Eugen Schmalenbach (20 August 1873 – 20 February 1955) was a German academic and economist. He was born in Halver, and attended the Leipzig College of Commerce starting in 1898. That college later became part of Leipzig University, only to emerge again as the Handelshochschule Leipzig.
Schmalenbach is best known as a professor at the University of Cologne, and as a contributor to German language journals on the subjects of economics, and the emerging fields of Business Management and financial accounting. He retired from active university life in 1933; one reason for this was to avoid attention, since his wife, Marianne Sachs, was Jewish. The couple had two children, Marian and Fritz. He died in Cologne in 1955.
Schmalenbach was the founder of the Schmalenbach Society, which works for closer links between research in business economics and the world of business business. It still exists, after fusing with another organisation in 1978.[1]
He is known in sociology for his concept of the bund, which provides a third alternative to Tonnies' gemeinschaft and gesellschaft in the form of the bund, an elective association based on a common goal or a common ritual experience of communion.
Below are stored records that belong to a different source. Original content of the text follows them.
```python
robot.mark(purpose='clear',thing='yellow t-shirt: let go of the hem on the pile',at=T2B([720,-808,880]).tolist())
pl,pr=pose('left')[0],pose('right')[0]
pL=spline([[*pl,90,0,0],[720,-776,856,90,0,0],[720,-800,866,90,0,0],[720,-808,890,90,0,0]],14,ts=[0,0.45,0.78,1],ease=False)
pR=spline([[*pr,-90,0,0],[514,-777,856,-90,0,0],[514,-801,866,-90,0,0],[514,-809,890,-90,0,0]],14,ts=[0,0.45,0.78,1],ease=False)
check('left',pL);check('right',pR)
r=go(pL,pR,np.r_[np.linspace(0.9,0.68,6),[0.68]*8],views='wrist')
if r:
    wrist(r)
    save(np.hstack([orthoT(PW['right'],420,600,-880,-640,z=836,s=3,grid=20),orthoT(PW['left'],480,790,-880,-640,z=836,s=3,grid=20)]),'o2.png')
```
This concept has influenced sociologists such as Kevin Hetherington ('The Contemporary Significance of Schmalenbach's Concept of the Bund'), Abby Peterson ('Contemporary Political Protest'), Greg Smith ('Ties, Nets and an Elastic Bund'), T.G. Bickerstaffe ('The Significance of the Common Bond in Credit Unions') and Ronald Wild ('Community, Communion and the Counterculture'), in theorising contemporary social life and social movements.